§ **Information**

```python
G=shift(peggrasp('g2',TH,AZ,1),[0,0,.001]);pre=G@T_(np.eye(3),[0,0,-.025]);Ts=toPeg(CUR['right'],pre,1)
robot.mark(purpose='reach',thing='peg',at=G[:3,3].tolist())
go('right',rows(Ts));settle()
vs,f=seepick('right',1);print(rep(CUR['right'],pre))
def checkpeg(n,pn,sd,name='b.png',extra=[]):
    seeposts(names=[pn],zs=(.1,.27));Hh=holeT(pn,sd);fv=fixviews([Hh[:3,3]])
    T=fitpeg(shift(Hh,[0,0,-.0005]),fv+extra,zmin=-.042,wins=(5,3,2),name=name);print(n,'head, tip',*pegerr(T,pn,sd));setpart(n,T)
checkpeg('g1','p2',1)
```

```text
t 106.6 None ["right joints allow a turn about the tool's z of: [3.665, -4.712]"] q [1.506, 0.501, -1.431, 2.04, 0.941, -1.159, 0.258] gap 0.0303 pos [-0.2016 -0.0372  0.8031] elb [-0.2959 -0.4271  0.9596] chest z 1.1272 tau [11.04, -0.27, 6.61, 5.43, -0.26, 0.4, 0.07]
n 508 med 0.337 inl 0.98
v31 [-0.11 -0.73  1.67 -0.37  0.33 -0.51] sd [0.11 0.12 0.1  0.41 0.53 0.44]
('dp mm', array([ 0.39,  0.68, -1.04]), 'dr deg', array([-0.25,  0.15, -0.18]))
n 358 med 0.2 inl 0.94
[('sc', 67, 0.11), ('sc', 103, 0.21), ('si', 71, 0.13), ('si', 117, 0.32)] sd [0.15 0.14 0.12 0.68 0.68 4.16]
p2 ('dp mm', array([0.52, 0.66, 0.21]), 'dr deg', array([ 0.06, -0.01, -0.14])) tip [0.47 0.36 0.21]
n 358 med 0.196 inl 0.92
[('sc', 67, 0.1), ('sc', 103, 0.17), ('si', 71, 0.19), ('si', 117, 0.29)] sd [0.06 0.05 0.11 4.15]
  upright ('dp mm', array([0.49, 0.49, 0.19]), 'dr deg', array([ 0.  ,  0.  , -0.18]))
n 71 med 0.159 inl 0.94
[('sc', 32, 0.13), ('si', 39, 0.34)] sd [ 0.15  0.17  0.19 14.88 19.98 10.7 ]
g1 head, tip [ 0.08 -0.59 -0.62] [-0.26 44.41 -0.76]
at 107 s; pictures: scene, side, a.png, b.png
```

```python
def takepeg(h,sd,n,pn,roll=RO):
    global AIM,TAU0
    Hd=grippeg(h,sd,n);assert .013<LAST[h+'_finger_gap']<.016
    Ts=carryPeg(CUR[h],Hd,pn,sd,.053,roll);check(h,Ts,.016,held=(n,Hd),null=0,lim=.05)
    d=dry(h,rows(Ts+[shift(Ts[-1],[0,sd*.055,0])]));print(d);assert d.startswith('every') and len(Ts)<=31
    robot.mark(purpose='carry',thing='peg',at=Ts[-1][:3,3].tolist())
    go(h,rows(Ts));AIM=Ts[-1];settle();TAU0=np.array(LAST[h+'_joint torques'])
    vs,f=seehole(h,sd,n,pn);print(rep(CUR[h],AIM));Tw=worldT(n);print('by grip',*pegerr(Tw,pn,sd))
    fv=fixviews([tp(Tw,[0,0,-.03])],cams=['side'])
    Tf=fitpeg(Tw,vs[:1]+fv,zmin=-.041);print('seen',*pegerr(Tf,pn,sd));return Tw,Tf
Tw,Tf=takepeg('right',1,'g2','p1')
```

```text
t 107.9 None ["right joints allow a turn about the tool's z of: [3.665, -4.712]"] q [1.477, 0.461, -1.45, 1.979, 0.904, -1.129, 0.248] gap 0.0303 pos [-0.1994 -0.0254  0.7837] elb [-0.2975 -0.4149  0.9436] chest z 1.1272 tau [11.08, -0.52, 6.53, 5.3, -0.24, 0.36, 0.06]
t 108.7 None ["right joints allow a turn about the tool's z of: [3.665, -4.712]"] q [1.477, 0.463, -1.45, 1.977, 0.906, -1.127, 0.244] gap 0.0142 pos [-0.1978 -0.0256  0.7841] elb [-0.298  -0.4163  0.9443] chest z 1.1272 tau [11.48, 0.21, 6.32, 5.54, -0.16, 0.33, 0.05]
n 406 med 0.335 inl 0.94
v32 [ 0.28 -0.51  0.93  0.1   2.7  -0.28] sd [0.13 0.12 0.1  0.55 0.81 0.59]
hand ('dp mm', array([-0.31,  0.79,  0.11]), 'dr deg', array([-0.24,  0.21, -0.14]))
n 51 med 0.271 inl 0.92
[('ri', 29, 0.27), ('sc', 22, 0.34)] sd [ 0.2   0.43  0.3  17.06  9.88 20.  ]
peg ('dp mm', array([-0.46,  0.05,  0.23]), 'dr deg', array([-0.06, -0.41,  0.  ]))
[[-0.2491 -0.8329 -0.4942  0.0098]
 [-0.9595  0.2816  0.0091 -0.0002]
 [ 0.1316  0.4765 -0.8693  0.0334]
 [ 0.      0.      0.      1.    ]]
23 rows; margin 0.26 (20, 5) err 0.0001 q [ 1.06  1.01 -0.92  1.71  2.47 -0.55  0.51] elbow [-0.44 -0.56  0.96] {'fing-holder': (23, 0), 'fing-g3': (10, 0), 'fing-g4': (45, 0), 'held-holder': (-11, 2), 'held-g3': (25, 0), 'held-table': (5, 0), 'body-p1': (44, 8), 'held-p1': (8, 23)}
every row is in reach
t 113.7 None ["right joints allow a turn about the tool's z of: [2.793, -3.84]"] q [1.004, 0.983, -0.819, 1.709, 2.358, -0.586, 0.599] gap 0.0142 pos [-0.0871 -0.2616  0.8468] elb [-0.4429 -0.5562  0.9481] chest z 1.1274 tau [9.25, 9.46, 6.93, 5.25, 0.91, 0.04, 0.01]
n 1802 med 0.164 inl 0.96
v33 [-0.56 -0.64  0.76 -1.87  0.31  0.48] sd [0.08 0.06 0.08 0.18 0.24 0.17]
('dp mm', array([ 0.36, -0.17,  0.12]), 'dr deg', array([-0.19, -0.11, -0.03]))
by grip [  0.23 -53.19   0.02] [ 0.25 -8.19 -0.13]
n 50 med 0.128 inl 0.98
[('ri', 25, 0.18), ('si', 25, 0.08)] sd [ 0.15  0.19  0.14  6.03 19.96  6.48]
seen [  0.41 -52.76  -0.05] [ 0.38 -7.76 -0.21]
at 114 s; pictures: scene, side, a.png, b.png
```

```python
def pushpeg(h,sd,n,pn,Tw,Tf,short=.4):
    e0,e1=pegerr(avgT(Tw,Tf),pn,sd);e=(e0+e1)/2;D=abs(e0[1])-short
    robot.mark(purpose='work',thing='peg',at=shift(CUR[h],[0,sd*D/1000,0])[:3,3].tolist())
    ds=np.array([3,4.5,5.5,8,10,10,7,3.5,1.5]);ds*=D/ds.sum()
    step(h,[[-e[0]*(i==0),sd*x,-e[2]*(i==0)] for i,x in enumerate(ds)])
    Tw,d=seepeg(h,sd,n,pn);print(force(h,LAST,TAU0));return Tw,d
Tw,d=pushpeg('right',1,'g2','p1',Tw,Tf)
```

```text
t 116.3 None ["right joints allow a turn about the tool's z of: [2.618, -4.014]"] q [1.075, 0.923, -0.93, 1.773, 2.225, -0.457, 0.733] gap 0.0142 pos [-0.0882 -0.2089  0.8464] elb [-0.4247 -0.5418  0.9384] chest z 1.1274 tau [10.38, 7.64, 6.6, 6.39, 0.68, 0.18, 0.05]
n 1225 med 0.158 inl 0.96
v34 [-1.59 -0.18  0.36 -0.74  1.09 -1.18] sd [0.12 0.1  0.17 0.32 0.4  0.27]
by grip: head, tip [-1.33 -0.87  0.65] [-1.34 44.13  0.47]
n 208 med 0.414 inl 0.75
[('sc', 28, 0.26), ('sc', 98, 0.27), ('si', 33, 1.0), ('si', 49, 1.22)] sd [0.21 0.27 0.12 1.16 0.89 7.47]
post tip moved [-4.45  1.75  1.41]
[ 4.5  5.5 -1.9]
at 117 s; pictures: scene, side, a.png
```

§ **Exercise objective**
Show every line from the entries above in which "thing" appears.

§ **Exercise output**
robot.mark(purpose='reach',thing='peg',at=G[:3,3].tolist())
    robot.mark(purpose='carry',thing='peg',at=Ts[-1][:3,3].tolist())
    robot.mark(purpose='work',thing='peg',at=shift(CUR[h],[0,sd*D/1000,0])[:3,3].tolist())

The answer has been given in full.